Separation assures the existence of an empty set in GST in the same way that existence is assured in ZF. Just let φ(x) be always false. Starting from the empty set, Adjunction assures the existence, by elementary recursion, of the sets needed for von Neumann's ordinals and Peano arithmetic.

When nonempty domain is not a pre-assumption, Separation alone cannot assert the existence of the empty set directly. The articles "Axiom of empty set" and "Zermelo–Fraenkel set theory" give detailed account on this aspect. I prefer to spell it out as a non-logical axiom as I cannot verify that it is common to take the existential sentence take ${\displaystyle \exists x(x=x)}$ as an axiom. Quite the contrary, a number of proof systems, e.g., Hilbert-style, Tait-style and sequent calculi, take the universal counterpart, i.e., ${\displaystyle \forall x(x=x)}$ or the related quantifier-free formula ${\displaystyle x=x}$ as an axiom (of equality). Taking non-empty domain assumption as done in this article is also acceptable to me.Tomlee2060 (talk) 15:20, 12 November 2010 (UTC)

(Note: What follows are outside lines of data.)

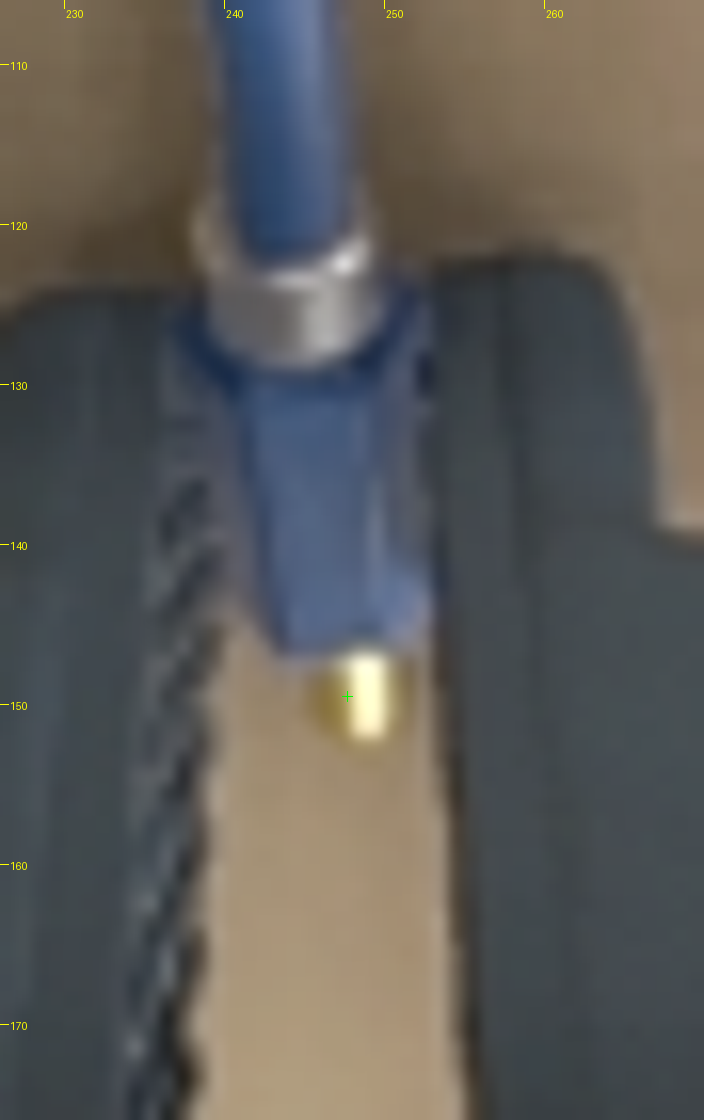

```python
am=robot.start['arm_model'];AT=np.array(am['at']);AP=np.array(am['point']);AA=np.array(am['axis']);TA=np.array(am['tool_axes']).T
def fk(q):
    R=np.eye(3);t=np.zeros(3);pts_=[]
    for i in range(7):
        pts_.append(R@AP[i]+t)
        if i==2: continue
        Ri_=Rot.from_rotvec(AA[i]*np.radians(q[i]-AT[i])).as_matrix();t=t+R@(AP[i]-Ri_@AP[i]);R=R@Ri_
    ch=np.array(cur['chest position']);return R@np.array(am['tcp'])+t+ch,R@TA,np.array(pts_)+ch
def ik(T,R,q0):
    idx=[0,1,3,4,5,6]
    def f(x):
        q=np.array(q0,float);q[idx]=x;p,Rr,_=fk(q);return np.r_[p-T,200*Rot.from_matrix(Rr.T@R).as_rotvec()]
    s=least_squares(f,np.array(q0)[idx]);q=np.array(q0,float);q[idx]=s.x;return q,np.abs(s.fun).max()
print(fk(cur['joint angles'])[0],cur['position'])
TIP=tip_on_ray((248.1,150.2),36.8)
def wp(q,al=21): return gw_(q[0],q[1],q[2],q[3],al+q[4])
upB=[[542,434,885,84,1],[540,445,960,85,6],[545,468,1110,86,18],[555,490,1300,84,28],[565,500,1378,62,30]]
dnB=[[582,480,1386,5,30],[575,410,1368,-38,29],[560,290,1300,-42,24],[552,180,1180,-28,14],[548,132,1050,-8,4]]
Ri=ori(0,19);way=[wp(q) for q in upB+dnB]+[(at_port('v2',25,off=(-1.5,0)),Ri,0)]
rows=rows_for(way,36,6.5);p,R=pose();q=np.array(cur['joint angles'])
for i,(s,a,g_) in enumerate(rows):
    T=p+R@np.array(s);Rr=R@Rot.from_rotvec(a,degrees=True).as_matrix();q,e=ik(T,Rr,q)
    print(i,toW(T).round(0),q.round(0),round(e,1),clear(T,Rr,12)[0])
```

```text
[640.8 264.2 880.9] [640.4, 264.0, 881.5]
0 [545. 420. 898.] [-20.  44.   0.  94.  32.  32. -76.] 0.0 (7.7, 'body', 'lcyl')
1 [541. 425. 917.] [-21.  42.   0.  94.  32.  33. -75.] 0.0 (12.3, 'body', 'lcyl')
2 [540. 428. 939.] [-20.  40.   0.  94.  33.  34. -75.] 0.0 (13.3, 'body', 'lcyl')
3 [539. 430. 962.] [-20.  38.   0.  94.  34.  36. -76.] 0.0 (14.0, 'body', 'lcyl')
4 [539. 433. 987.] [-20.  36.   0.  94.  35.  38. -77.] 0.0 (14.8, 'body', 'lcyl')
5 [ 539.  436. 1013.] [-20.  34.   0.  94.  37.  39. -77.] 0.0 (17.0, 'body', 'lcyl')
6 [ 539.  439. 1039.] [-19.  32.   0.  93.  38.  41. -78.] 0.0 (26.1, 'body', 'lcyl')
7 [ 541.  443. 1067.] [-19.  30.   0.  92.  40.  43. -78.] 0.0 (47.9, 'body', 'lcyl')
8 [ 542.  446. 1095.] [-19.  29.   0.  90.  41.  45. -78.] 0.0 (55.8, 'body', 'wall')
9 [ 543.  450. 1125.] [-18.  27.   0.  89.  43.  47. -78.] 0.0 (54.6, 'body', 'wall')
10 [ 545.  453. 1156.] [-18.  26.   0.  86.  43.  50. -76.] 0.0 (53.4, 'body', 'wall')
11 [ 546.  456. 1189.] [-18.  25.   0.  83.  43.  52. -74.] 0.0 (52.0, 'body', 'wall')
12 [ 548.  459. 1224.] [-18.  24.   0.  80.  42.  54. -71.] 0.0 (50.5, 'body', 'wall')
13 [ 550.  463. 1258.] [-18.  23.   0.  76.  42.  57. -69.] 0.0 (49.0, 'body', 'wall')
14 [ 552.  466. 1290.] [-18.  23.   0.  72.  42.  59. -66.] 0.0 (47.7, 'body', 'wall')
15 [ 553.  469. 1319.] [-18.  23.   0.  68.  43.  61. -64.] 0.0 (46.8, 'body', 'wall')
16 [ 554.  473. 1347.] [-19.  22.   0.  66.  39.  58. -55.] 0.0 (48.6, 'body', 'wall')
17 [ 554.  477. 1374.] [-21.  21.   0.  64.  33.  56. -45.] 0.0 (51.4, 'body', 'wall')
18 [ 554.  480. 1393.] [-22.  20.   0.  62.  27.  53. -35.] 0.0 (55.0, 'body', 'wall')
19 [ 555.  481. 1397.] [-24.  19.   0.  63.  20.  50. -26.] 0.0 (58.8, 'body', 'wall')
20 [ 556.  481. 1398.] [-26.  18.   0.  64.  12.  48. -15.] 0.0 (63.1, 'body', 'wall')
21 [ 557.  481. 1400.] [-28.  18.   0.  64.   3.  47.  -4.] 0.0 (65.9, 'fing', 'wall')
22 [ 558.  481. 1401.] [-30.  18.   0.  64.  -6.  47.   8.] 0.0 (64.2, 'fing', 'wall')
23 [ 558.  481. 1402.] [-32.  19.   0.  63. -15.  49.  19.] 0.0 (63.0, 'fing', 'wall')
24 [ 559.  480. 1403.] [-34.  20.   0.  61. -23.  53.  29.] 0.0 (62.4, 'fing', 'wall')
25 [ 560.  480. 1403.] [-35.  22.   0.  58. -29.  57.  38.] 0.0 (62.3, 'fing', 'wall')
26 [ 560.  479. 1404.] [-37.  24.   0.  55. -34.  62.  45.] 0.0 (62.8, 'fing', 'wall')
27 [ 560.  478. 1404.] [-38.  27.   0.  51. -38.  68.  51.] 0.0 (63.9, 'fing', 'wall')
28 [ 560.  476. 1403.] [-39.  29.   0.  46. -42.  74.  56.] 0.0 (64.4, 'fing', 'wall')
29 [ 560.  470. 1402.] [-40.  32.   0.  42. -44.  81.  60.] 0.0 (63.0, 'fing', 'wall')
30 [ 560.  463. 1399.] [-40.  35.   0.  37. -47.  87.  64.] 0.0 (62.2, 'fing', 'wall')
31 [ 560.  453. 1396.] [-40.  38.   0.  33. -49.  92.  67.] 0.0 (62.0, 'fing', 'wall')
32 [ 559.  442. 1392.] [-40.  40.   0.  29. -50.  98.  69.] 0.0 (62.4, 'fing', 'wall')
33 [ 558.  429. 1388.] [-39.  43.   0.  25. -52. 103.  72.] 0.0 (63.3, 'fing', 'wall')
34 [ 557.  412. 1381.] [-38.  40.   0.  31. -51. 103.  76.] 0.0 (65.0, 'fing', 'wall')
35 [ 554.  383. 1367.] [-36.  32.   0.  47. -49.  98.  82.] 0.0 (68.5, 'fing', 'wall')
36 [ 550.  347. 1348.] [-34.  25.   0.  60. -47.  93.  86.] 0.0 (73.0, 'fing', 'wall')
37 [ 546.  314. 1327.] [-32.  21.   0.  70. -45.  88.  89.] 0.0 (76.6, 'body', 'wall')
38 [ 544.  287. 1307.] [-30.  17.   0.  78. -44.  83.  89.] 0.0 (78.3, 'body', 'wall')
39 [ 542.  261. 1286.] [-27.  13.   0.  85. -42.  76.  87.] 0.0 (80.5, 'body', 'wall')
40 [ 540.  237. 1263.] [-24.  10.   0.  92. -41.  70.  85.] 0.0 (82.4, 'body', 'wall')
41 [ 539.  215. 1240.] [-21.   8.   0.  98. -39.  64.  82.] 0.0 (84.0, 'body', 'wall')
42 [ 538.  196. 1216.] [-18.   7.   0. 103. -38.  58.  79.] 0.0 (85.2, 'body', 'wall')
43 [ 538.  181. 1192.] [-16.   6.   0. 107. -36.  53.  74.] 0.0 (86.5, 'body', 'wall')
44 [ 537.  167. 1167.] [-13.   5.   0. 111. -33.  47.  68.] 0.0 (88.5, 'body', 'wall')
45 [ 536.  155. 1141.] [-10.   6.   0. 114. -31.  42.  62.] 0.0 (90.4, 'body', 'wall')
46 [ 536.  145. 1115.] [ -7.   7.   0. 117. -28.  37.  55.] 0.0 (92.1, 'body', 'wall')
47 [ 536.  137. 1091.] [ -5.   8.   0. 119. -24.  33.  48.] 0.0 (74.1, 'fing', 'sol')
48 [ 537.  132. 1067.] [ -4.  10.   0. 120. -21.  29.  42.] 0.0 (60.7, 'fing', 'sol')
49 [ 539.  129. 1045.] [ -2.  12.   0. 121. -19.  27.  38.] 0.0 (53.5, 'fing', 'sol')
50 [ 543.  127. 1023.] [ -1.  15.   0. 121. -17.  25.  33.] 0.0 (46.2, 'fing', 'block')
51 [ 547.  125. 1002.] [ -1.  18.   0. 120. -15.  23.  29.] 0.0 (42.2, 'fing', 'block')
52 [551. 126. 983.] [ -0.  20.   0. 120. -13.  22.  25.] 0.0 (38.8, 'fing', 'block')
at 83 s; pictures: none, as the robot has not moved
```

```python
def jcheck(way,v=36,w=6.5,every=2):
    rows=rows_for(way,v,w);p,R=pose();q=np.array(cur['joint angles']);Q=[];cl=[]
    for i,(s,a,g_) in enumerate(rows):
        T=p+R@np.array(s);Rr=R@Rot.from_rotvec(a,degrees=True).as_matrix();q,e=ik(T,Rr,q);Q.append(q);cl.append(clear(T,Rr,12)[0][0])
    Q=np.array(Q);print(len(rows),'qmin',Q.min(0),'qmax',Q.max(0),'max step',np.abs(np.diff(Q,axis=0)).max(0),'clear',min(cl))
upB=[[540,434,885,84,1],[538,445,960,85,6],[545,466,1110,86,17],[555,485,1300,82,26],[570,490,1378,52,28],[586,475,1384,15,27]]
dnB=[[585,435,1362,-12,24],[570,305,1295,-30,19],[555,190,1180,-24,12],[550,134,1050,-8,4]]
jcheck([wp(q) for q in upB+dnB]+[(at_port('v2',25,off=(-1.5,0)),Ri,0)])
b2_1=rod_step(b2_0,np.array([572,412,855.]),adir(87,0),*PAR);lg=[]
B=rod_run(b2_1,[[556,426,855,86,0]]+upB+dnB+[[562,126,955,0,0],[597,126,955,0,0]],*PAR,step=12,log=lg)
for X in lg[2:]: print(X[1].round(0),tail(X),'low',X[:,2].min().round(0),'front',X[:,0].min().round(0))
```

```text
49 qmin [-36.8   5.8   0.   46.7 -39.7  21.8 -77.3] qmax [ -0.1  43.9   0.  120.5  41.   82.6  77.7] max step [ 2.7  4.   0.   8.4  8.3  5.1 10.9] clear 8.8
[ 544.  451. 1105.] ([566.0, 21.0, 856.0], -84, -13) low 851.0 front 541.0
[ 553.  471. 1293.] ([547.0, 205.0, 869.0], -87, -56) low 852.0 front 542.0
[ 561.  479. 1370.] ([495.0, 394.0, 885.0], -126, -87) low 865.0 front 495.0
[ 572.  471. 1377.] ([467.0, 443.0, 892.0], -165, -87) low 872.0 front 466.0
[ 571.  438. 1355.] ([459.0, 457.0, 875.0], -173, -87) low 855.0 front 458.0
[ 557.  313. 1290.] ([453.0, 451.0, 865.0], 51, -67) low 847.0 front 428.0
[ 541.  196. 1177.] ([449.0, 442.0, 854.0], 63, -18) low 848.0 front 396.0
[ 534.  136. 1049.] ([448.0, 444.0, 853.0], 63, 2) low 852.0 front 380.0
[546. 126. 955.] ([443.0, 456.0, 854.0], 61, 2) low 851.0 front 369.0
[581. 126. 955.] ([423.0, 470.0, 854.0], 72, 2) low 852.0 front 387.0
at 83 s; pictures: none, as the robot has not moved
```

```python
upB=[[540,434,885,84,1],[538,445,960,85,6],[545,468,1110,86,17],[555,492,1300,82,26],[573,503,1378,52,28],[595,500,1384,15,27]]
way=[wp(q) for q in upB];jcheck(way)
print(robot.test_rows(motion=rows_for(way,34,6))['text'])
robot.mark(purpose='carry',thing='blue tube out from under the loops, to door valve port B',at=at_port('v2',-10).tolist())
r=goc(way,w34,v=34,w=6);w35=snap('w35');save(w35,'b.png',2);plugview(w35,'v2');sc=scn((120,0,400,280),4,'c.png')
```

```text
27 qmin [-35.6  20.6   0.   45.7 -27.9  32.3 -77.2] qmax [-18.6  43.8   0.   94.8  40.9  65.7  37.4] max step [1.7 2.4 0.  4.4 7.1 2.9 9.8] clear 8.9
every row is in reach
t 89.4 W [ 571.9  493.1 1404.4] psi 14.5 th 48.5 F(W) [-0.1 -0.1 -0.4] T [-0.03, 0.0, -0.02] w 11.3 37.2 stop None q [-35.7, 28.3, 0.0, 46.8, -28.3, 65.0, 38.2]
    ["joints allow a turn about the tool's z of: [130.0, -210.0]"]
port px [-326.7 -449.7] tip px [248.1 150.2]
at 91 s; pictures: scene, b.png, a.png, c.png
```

${\displaystyle \exists x(x=x)}$ is usually not taken directly as an axiom, but it is certainly provable in usual formalisms of first-order logic. (I'm sure that's what Carl meant.) For example, in sequent calculus:

${\displaystyle {\frac {\longrightarrow x=x\qquad }{\longrightarrow \exists x\,(x=x)}}}$

The first line is an axiom of equality, the second line is an ${\displaystyle \exists }$-right inference.—Emil J. 15:35, 12 November 2010 (UTC)

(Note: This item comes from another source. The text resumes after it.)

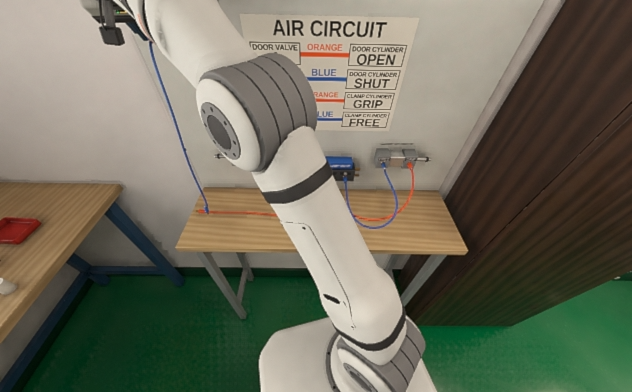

Thanks again Emil J. Your explanation makes me clear about a subtle but important property of many proof cacluli. Many of them pre-assume a non-empty domain, i.e., ${\displaystyle \forall x\varphi (x)\vdash \exists x\varphi (x)}$. If the empty domain is under consideration, it is better not to use a calculus with such a pre-assumption. Back to the question by Spiritofhere, I would like to summarize my understanding as follow:

In this article, non-empty domain is preassumed (and stated in the discussion section). Thus set existence is asserted! Additional existential axiom is not needed with such a pre-assumption. One way to formalize such a pre-assumption is by choosing a suitable proof system, e.g., sequent calculus chosen by Emil J.

—Tomlee2060 (talk) 06:36, 15 November 2010 (UTC)

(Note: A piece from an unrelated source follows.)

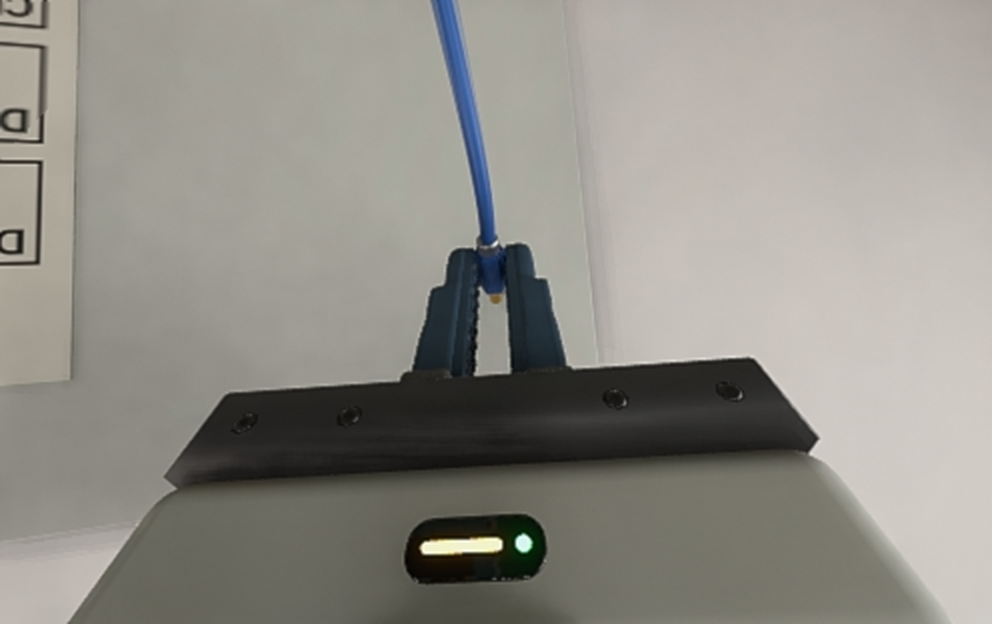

Carl, what you call an axiom of logic strikes me as an assertion that the domain is nonempty. No problem in this corner, as the logic of empty domains ("free" logic) has always struck me as vacuous, pedantic, and uninteresting. Your assumption is part of the bare minimum needed to get mathematics up and running.202.36.179.65 06:53, 15 September 2007 (UTC)

Third existential quantifier

The article said that there were only two existential quantifiers in the three axioms. This is incorrect. The property φ may contain some existential quantifiers. Furthermore, the axiom of extensionality

${\displaystyle \forall x\forall y[\forall z[z\in x\leftrightarrow z\in y]\rightarrow x=y]\,}$

contains an existential quantifier because it is logically equivalent to

${\displaystyle \forall x\forall y[x\neq y\rightarrow \exists z([z\in x\land z\notin y]\lor [z\notin x\land z\in y])]\,.}$

JRSpriggs (talk) 02:08, 4 June 2009 (UTC)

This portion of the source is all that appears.